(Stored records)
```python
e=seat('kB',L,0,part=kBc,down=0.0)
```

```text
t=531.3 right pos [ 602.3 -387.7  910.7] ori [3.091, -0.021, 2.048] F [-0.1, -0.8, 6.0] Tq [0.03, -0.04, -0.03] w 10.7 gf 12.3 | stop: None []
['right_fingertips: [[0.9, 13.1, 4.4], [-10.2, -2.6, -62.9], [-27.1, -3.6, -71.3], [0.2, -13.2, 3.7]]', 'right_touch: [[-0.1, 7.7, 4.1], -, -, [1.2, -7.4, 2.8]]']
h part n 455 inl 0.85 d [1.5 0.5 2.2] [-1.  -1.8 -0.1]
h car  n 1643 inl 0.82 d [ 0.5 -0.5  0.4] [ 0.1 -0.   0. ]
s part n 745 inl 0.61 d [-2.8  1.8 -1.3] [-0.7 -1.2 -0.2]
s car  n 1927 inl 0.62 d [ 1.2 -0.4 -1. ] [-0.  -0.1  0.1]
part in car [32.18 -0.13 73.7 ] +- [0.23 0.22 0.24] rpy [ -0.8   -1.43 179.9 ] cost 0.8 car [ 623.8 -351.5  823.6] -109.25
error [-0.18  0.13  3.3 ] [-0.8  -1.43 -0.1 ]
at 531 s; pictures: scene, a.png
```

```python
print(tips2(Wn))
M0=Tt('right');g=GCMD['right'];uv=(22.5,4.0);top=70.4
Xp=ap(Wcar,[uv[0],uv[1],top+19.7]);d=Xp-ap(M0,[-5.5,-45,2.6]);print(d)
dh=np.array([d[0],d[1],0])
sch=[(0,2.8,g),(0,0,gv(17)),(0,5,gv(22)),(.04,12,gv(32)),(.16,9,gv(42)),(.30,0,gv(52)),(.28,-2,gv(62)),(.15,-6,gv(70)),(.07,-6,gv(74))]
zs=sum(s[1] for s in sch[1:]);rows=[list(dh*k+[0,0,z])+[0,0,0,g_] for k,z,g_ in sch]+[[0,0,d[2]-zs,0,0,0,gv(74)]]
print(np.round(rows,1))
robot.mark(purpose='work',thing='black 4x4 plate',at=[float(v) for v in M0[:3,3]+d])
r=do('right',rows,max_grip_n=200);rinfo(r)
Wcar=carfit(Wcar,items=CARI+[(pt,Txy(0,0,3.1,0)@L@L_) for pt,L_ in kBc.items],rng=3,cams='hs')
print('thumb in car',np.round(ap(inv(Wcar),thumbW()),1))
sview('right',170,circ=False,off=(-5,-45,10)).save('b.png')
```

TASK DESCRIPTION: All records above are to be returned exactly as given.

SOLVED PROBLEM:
```python
e=seat('kB',L,0,part=kBc,down=0.0)
```

```text
t=531.3 right pos [ 602.3 -387.7  910.7] ori [3.091, -0.021, 2.048] F [-0.1, -0.8, 6.0] Tq [0.03, -0.04, -0.03] w 10.7 gf 12.3 | stop: None []
['right_fingertips: [[0.9, 13.1, 4.4], [-10.2, -2.6, -62.9], [-27.1, -3.6, -71.3], [0.2, -13.2, 3.7]]', 'right_touch: [[-0.1, 7.7, 4.1], -, -, [1.2, -7.4, 2.8]]']
h part n 455 inl 0.85 d [1.5 0.5 2.2] [-1.  -1.8 -0.1]
h car  n 1643 inl 0.82 d [ 0.5 -0.5  0.4] [ 0.1 -0.   0. ]
s part n 745 inl 0.61 d [-2.8  1.8 -1.3] [-0.7 -1.2 -0.2]
s car  n 1927 inl 0.62 d [ 1.2 -0.4 -1. ] [-0.  -0.1  0.1]
part in car [32.18 -0.13 73.7 ] +- [0.23 0.22 0.24] rpy [ -0.8   -1.43 179.9 ] cost 0.8 car [ 623.8 -351.5  823.6] -109.25
error [-0.18  0.13  3.3 ] [-0.8  -1.43 -0.1 ]
at 531 s; pictures: scene, a.png
```

```python
print(tips2(Wn))
M0=Tt('right');g=GCMD['right'];uv=(22.5,4.0);top=70.4
Xp=ap(Wcar,[uv[0],uv[1],top+19.7]);d=Xp-ap(M0,[-5.5,-45,2.6]);print(d)
dh=np.array([d[0],d[1],0])
sch=[(0,2.8,g),(0,0,gv(17)),(0,5,gv(22)),(.04,12,gv(32)),(.16,9,gv(42)),(.30,0,gv(52)),(.28,-2,gv(62)),(.15,-6,gv(70)),(.07,-6,gv(74))]
zs=sum(s[1] for s in sch[1:]);rows=[list(dh*k+[0,0,z])+[0,0,0,g_] for k,z,g_ in sch]+[[0,0,d[2]-zs,0,0,0,gv(74)]]
print(np.round(rows,1))
robot.mark(purpose='work',thing='black 4x4 plate',at=[float(v) for v in M0[:3,3]+d])
r=do('right',rows,max_grip_n=200);rinfo(r)
Wcar=carfit(Wcar,items=CARI+[(pt,Txy(0,0,3.1,0)@L@L_) for pt,L_ in kBc.items],rng=3,cams='hs')
print('thumb in car',np.round(ap(inv(Wcar),thumbW()),1))
sview('right',170,circ=False,off=(-5,-45,10)).save('b.png')
```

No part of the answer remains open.